The Securities and Exchange Commission has notified Daniel Mudd, a former chief executive of Fannie Mae, and Richard Syron, a former CEO of Freddie Mac, that enforcement actions against them are in the works. And the Federal Deposit Insurance Corp. has sued Kerry Killinger and two other former executives of the failed Washington Mutual Bank, alleging gross negligence and breaches of fiduciary duty.

None of that is likely to appease an angry populace hungry for a criminal prosecution, however.

"I think the public suspects, probably rightly, that these people are close to invulnerable, in that you couldn't extract enough of a civil penalty to actually make a difference in the way they live their lives," said Barry Schwartz, a professor of social theory and social action in the psychology department at Swarthmore College.

Inflicting pain on those deemed responsible for a problem, Schwartz said, can be a way of validating the feelings of blame that arise from efforts to engage in causal analysis, which is the way people typically try to comfort themselves when they want to feel the world is a more predictable, controllable place.

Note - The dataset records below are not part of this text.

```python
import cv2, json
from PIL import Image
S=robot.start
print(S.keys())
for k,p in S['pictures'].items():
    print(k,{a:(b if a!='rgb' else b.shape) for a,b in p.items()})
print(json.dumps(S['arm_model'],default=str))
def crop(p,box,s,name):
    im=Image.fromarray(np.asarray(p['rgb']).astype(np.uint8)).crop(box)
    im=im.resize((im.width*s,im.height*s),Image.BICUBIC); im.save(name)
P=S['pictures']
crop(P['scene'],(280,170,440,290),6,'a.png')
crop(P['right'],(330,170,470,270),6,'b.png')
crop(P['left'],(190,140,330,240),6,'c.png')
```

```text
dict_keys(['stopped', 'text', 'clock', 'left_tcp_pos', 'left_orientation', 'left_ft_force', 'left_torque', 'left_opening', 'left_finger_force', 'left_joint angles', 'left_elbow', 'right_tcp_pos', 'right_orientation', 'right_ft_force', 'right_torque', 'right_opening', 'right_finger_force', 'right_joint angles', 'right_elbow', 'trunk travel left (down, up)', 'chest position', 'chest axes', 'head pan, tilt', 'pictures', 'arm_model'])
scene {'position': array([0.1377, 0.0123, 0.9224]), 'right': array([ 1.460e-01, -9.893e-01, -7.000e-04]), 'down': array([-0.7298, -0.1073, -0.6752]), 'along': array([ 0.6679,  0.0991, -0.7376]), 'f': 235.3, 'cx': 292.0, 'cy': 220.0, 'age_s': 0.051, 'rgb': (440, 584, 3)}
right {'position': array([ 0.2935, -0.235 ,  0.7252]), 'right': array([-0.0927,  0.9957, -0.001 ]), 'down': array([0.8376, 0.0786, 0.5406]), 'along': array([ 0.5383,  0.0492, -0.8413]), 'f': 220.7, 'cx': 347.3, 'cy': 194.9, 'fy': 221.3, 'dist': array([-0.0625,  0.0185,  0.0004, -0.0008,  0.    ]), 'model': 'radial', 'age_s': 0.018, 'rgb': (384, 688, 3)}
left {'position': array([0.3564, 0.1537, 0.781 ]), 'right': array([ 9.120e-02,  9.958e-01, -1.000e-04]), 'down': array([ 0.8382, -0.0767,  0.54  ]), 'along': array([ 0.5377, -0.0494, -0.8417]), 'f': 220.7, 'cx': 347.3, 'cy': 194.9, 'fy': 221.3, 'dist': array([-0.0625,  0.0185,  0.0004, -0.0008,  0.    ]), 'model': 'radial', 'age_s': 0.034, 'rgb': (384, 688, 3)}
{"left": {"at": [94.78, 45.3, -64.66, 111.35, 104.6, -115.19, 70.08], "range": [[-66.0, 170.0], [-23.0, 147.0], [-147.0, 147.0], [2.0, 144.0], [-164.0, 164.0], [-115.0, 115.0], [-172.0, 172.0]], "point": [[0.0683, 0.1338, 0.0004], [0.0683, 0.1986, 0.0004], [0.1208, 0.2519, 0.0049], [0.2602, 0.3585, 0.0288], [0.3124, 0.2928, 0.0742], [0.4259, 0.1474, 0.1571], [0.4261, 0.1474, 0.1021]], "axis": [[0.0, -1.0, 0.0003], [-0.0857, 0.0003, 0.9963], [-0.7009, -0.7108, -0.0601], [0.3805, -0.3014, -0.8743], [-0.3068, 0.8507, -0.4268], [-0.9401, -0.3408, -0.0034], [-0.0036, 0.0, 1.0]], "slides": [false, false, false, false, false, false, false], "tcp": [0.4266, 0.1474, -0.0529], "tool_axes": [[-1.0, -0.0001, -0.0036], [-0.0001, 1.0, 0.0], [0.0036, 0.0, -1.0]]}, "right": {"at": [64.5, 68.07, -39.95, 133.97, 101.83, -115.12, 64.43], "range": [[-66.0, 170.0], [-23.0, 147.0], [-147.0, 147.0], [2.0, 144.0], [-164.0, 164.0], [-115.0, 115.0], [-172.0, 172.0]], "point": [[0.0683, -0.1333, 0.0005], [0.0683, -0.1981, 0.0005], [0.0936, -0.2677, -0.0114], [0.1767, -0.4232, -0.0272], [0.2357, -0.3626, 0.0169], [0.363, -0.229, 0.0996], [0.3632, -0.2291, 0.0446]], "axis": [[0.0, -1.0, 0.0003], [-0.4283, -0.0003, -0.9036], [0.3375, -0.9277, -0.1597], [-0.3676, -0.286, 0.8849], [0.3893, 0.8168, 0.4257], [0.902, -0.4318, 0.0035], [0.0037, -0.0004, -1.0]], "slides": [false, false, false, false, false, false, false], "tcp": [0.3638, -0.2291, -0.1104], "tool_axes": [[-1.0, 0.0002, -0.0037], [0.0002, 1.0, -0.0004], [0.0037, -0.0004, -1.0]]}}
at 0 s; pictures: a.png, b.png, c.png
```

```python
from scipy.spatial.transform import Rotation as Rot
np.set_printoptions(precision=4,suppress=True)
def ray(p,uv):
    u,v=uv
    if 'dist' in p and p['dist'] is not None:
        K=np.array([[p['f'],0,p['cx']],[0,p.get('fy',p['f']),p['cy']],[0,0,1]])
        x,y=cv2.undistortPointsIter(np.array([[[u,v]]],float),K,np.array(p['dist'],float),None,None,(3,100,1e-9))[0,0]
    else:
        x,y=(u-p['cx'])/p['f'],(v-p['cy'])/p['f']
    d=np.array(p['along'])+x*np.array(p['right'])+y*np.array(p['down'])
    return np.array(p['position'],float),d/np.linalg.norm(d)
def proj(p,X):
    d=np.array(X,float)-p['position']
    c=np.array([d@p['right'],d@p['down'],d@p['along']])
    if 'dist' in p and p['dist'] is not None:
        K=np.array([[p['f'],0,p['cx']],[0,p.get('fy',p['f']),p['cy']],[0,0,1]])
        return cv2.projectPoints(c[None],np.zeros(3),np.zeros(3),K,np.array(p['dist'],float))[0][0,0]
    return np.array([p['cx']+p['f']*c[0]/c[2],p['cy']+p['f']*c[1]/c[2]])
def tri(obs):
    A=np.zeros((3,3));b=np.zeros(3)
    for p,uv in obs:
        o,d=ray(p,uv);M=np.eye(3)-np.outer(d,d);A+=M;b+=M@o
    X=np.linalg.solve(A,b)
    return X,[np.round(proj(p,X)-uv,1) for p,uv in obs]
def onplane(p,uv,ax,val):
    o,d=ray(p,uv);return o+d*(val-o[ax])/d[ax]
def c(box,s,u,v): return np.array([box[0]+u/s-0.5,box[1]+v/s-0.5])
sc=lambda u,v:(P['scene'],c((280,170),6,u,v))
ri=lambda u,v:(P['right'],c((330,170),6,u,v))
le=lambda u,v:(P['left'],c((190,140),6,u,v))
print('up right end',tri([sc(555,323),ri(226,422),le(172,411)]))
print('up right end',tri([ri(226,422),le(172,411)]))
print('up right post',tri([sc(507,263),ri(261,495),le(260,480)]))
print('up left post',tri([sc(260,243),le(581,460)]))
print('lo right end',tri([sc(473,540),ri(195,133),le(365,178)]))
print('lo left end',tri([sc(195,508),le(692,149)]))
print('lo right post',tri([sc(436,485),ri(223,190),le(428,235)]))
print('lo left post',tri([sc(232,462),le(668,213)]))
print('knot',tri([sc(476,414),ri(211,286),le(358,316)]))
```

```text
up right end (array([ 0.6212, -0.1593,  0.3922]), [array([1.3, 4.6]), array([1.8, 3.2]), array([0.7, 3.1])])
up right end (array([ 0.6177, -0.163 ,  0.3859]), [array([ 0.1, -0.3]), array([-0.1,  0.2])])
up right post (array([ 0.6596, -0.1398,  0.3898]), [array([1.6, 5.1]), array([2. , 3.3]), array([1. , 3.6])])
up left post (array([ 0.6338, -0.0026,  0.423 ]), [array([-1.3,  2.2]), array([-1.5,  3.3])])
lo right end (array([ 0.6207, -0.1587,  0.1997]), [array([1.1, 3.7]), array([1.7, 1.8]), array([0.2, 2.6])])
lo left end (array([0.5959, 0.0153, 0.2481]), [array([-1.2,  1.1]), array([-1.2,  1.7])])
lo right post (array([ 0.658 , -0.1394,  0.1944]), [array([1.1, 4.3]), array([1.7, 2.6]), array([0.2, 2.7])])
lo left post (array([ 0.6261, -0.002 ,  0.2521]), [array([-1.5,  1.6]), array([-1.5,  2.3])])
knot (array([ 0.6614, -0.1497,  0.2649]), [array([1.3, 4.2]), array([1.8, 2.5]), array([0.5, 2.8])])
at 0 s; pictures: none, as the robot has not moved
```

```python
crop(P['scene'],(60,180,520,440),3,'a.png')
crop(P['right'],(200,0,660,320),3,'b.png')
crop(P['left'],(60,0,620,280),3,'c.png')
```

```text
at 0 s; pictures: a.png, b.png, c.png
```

The question for law enforcement agencies is whether the causal analysis is correct. And sorting that out requires detaching one's self from the kinds of emotions that have been tapped into with such great effect by the likes of Matt Taibbi, the writer who christened Goldman Sachs "a great vampire squid wrapped around the face of humanity" and who also wrote an article for Rolling Stone in February with the headline "Why Isn't Wall Street in Jail?" The filmmaker Charles Ferguson, whose compelling documentary "Insider Job" won an Oscar this year, struck a similar chord.

"If I had a weapon when I walked out of 'Inside Job,' I would have shot the first banker I saw, and I would have mowed down the economists, too," Schwartz said.

Presumably in that scenario, the hapless banker would not have been asked first whether he was from Wall Street or a community bank.

A taste of the indignation that community bankers feel over getting mixed in with big banks was shared last year in an American Banker opinion piece by Robert McKean, the retiring CEO of Albina Community Bancorp in Portland, Ore., who wrote a searing allegory in which he is beaten to a pulp: "As I try to look around, my big brother (his name is Wall Street) is leaning against the threshold of the door nursing bruised knuckles from bashing in my face; and a sprained toe from repeatedly kicking me once I was down."

The piece describes an outbreak of "domestic abuse" — surely a criminal behavior. But in an interview last week, McKean said he mainly blames the financial crisis on decades of decision-making by Congress. Excepting the behavior of "some bad actors out there," he said, he would stop short of accusing big banks of actual criminal activity.

The industry has not completely avoided charges of criminal behavior. The managers of two Bear Stearns Cos. hedge funds that were blamed for triggering the firm's demise were brought to trial in 2009. A Brooklyn, N.Y., jury found them not guilty. Lee Farkas, the former chairman of Taylor, Bean & Whitaker Mortgage Corp., was indicted last year for alleged fraud and is scheduled to go to trial April 4. But Farkas and Taylor Bean are not household names; the case, no matter its outcome, is unlikely to quench the public desire for vengeance against the industry.

If no other major criminal cases transpire, "that doesn't exonerate or not exonerate a particular industry" for its role in the crisis, said former federal prosecutor Joel Cohen, now a partner in the white-collar defense group at Gibson, Dunn & Crutcher LLP. "It just means that prosecutors found insufficient or no evidence" of criminal conduct.

"There's no such thing as the crime of causing a crisis," Cohen said. "There's a crime of insider trading, there are crimes of fraud, but we don't charge people for causing crises."